France | France, Cour administrative d'appel de Marseille, 7ème chambre, 06 octobre 2023, 22MA00868


Vu la procédure suivante :

Procédure contentieuse antérieure :

Par une ordonnance du 4 avril 2019, la présidente du tribunal administratif de Marseille a transmis au tribunal administratif de Bastia, en application des articles R. 351-3 et R. 761-5 du code de justice administrative, la requête présentée par la SAS Eiffage Construction Provence.

La SAS Eiffage Construction Provence, devenue la SAS Eiffage Construction Sud-Est, a demandé au tribunal administratif de Bastia de ramener à la somme de 7 821,68 euros TTC le montant des frais et honoraires de l'expertise

de M. B... liquidés et taxés à la somme de 26 940 euros TTC par une ordonn...

Vu la procédure suivante :

Procédure contentieuse antérieure :

Par une ordonnance du 4 avril 2019, la présidente du tribunal administratif de Marseille a transmis au tribunal administratif de Bastia, en application des articles R. 351-3 et R. 761-5 du code de justice administrative, la requête présentée par la SAS Eiffage Construction Provence.

La SAS Eiffage Construction Provence, devenue la SAS Eiffage Construction Sud-Est, a demandé au tribunal administratif de Bastia de ramener à la somme de 7 821,68 euros TTC le montant des frais et honoraires de l'expertise de M. B... liquidés et taxés à la somme de 26 940 euros TTC par une ordonnance du 26 février 2019 de la première vice-présidente du tribunal administratif de Marseille.

Par un jugement n° 1900488 du 25 janvier 2022, le tribunal administratif de Bastia a ramené à la somme de 12 315 euros TTC le montant des frais et honoraires dus à M. B....

Procédure devant la Cour :

Par une requête enregistrée le 19 mars 2022, M. A... B..., représenté par Me Fontbressin, demande à la Cour :

1°) d'annuler ce jugement du tribunal administratif de Bastia du 25 janvier 2022 ;

2°) de fixer sa rémunération à la somme de 26 940 euros TTC.

Il soutient qu'au vu de la note de frais et honoraires produite en première instance ainsi que des extraits de fiches analytiques, les vacations qu'il a déclarées ne sont pas excessives.

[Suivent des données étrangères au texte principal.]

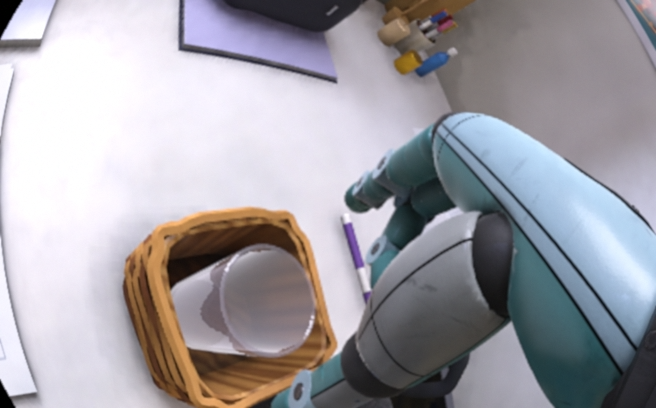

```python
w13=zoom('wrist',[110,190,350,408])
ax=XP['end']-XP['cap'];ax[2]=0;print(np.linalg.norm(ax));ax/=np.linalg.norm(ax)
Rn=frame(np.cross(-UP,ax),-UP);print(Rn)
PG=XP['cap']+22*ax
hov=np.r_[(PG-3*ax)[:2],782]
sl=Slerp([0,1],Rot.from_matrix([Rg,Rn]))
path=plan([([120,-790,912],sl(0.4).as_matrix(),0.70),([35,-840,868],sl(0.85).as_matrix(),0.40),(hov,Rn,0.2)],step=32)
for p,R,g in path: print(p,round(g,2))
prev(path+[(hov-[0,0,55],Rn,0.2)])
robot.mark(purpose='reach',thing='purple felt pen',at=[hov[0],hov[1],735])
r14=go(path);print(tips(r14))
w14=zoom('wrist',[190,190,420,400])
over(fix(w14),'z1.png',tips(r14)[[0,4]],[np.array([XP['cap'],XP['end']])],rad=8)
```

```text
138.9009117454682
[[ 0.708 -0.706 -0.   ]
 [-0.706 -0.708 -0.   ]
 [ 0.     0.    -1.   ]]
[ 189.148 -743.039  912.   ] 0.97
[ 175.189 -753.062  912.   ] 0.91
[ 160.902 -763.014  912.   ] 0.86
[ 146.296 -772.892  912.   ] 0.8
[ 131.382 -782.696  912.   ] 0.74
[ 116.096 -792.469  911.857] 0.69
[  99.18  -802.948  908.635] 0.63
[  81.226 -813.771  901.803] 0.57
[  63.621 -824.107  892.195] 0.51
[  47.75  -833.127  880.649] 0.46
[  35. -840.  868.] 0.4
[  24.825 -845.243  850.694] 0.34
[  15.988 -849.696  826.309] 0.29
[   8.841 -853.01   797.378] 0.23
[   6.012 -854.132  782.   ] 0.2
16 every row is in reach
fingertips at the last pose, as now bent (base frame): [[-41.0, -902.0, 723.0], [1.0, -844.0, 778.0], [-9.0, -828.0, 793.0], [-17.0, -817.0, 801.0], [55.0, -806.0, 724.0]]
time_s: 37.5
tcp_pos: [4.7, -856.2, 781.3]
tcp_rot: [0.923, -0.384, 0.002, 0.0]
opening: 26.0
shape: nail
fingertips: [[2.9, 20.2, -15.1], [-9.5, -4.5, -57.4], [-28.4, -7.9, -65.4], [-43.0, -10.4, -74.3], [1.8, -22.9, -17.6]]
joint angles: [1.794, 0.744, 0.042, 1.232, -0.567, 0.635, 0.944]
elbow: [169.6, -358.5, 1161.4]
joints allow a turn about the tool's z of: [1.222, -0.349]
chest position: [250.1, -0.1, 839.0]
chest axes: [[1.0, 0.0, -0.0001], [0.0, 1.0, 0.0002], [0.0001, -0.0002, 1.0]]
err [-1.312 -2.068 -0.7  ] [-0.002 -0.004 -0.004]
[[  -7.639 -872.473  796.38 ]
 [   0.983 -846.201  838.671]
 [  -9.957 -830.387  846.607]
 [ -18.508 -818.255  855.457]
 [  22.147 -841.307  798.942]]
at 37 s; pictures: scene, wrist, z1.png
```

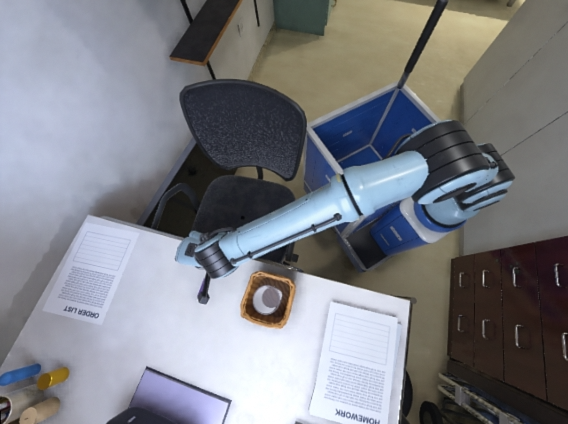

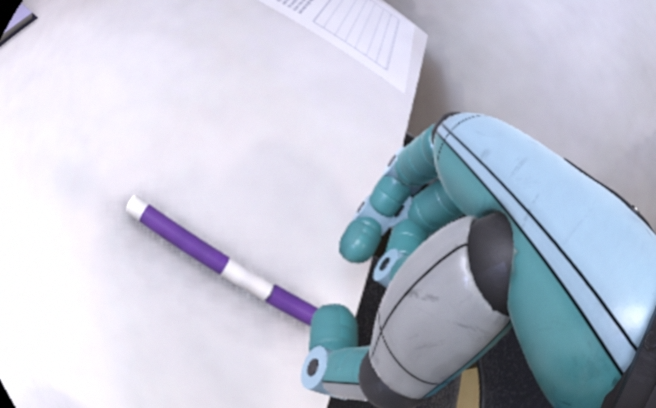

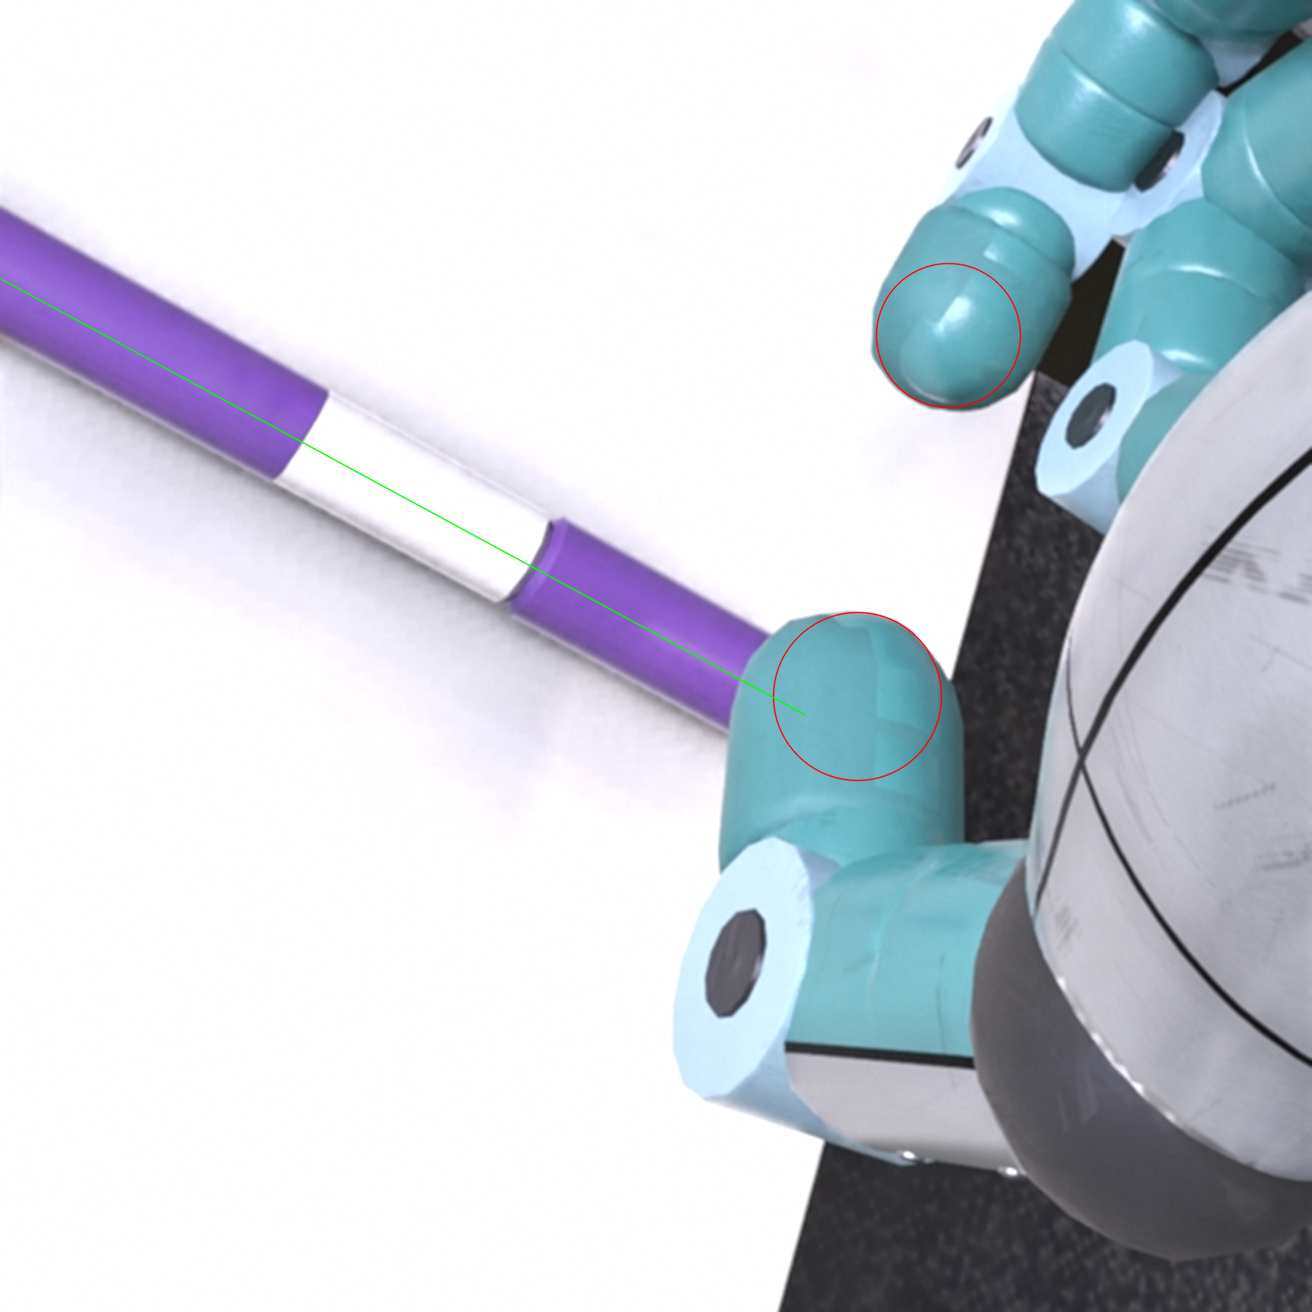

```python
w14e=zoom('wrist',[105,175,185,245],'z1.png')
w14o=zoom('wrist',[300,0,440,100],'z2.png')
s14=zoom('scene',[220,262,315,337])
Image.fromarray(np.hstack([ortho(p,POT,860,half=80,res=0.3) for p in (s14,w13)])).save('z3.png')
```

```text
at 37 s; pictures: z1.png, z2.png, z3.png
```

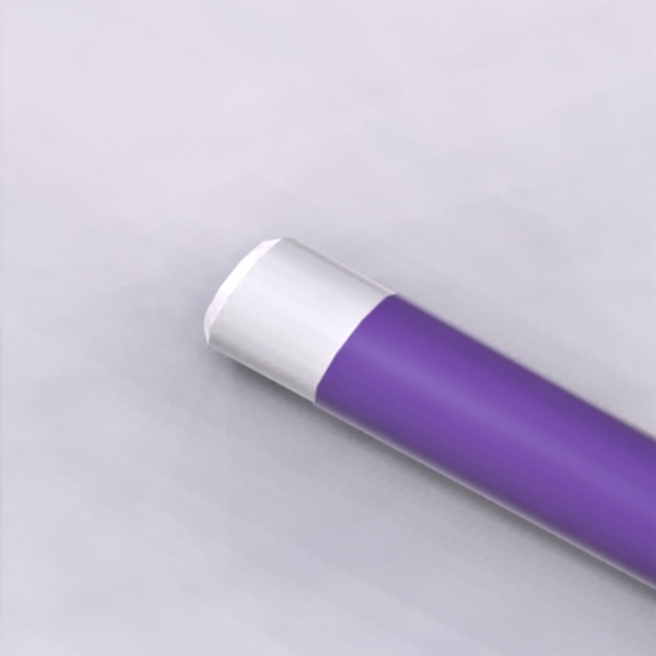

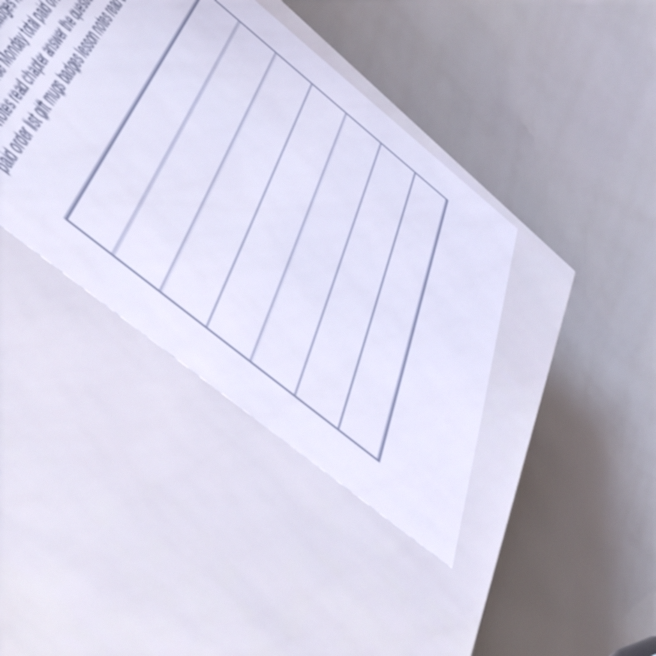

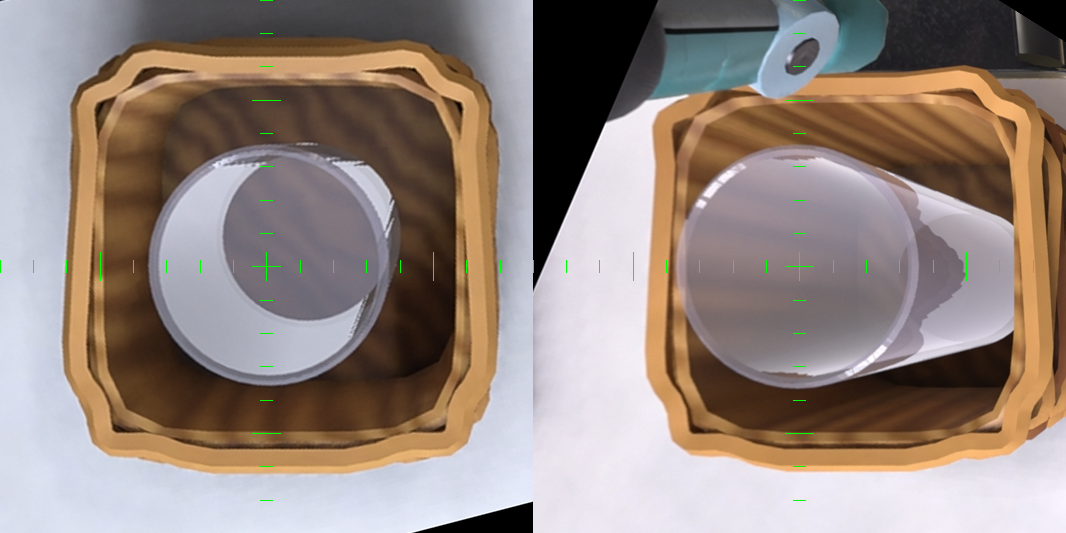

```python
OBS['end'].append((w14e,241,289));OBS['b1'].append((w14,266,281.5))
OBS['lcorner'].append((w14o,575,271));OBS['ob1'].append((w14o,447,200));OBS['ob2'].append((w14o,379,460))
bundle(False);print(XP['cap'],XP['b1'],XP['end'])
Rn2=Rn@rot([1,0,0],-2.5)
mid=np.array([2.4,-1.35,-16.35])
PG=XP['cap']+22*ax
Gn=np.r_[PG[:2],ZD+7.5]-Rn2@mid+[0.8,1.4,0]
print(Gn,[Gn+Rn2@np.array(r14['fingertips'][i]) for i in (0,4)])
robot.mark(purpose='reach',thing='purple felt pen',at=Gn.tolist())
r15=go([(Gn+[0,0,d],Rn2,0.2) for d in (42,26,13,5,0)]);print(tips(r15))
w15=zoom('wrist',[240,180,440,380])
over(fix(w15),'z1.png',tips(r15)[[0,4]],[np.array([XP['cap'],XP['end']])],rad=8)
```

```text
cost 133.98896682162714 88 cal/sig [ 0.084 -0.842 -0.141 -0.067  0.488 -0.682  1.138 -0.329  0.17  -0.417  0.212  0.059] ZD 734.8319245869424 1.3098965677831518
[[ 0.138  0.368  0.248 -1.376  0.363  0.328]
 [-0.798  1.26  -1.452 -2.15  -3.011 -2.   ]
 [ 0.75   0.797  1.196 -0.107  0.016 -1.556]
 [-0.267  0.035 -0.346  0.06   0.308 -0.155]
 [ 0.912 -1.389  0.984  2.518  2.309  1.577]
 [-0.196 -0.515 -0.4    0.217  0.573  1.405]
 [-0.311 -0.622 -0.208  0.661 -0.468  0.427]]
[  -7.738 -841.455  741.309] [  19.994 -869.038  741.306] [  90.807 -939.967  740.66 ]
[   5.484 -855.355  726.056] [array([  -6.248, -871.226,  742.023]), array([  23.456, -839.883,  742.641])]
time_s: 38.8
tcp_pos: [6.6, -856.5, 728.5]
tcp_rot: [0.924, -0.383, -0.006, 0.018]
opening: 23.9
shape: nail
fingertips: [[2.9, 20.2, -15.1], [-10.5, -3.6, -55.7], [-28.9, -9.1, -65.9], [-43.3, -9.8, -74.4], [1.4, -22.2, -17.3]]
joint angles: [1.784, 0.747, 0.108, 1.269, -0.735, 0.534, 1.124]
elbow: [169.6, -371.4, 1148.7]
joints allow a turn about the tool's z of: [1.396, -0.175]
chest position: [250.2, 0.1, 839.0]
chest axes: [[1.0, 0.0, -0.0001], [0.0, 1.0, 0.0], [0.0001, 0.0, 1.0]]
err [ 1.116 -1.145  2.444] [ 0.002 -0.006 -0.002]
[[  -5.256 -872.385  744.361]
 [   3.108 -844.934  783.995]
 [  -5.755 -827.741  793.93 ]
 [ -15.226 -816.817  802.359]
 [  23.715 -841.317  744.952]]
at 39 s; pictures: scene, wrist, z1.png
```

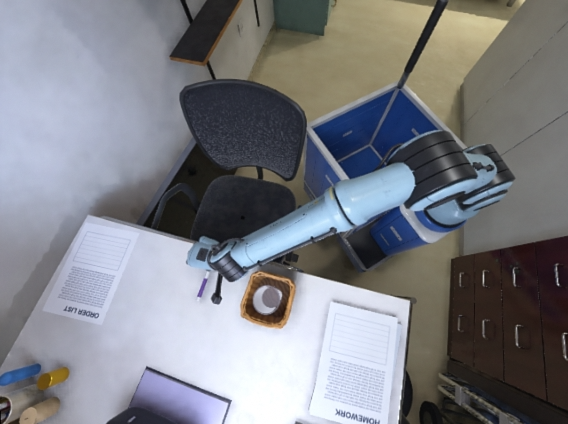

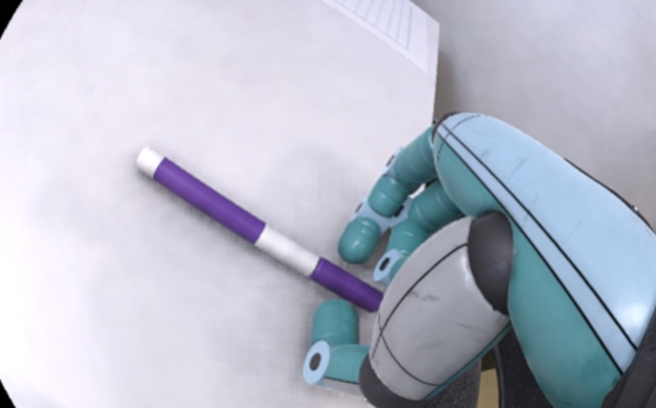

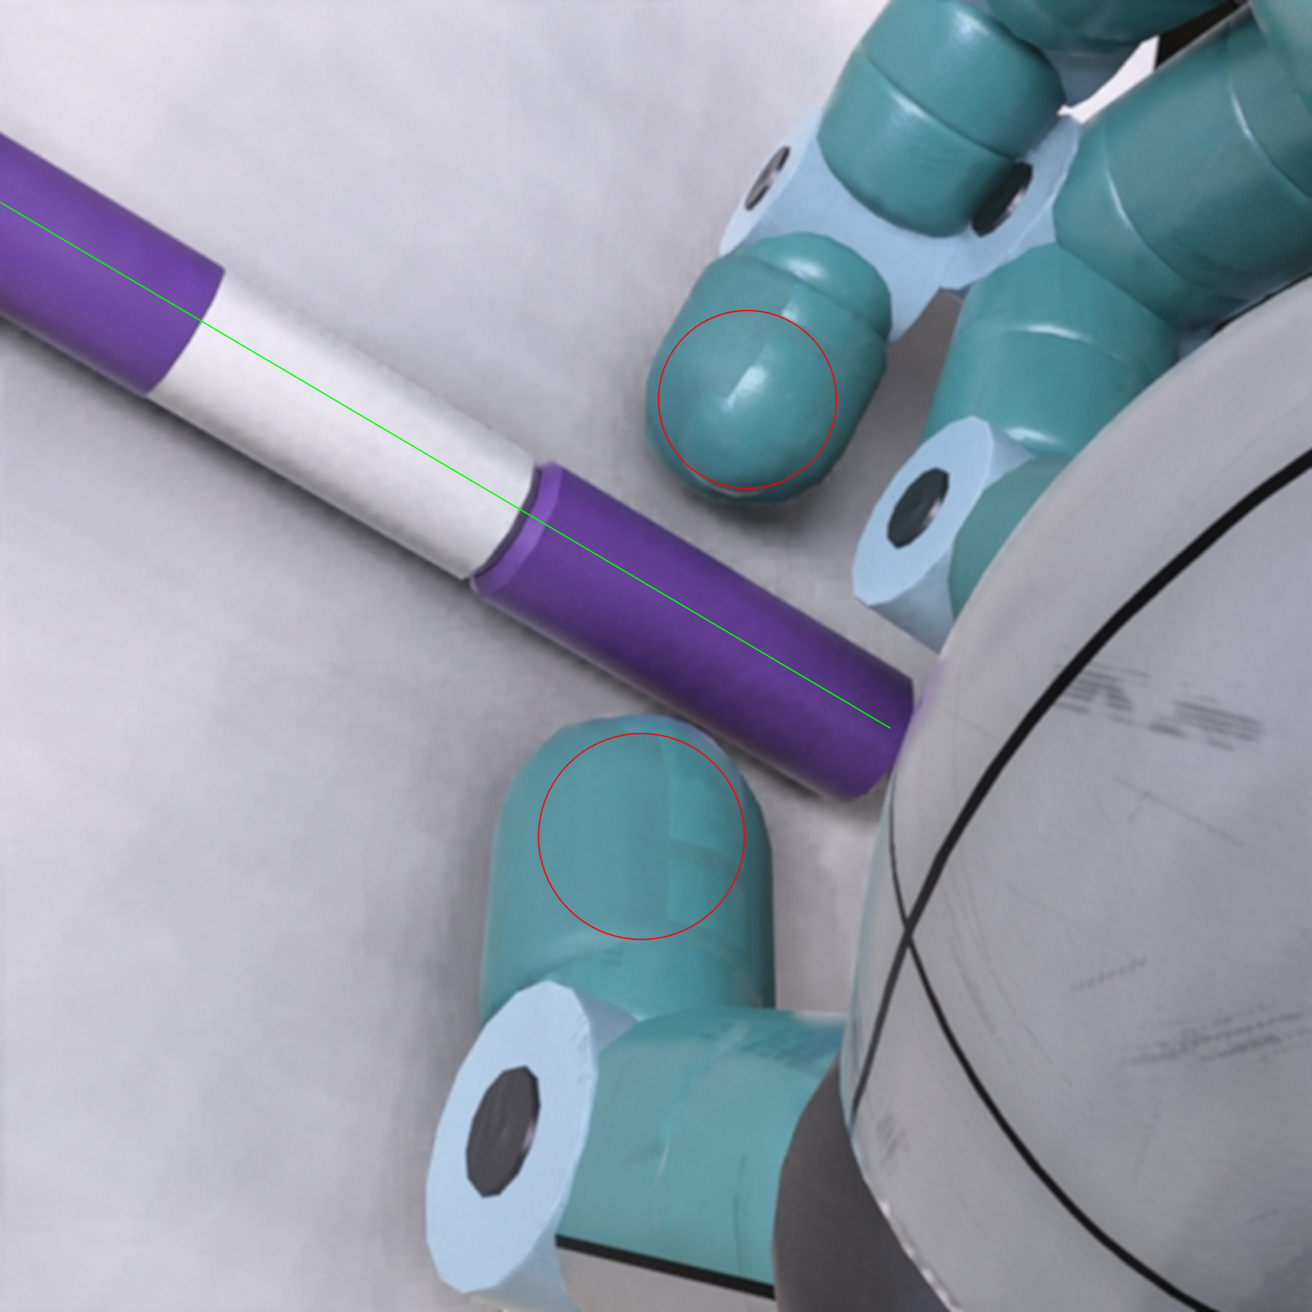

Par un mémoire enregistré le 11 août 2022, la SAS Eiffage Construction Sud-Est, représentée par Me Duteil, conclut au rejet de la requête et, par la voie de l'appel incident, demande à la Cour d'annuler le jugement du tribunal administratif de Bastia en tant qu'il a taxé le montant des frais et honoraires de M. B... à la somme de 12 315 euros TTC et de les ramener à la somme de 7 965 euros TTC.

Elle soutient que le moyen soulevé par M. B... n'est pas fondé et que rien ne justifie que l'expert aurait passé toutes les heures retenues par le tribunal à l'analyse du dossier.

La région Provence-Alpes-Côte-d'Azur, représentée par Me Vivien, a produit un mémoire enregistré le 15 septembre 2023, soit postérieurement à la clôture de l'instruction fixée au 24 février 2023, lequel n'a pas été communiqué.

Vu les autres pièces du dossier.

Vu le code de justice administrative.

Les parties ont été régulièrement averties du jour de l'audience.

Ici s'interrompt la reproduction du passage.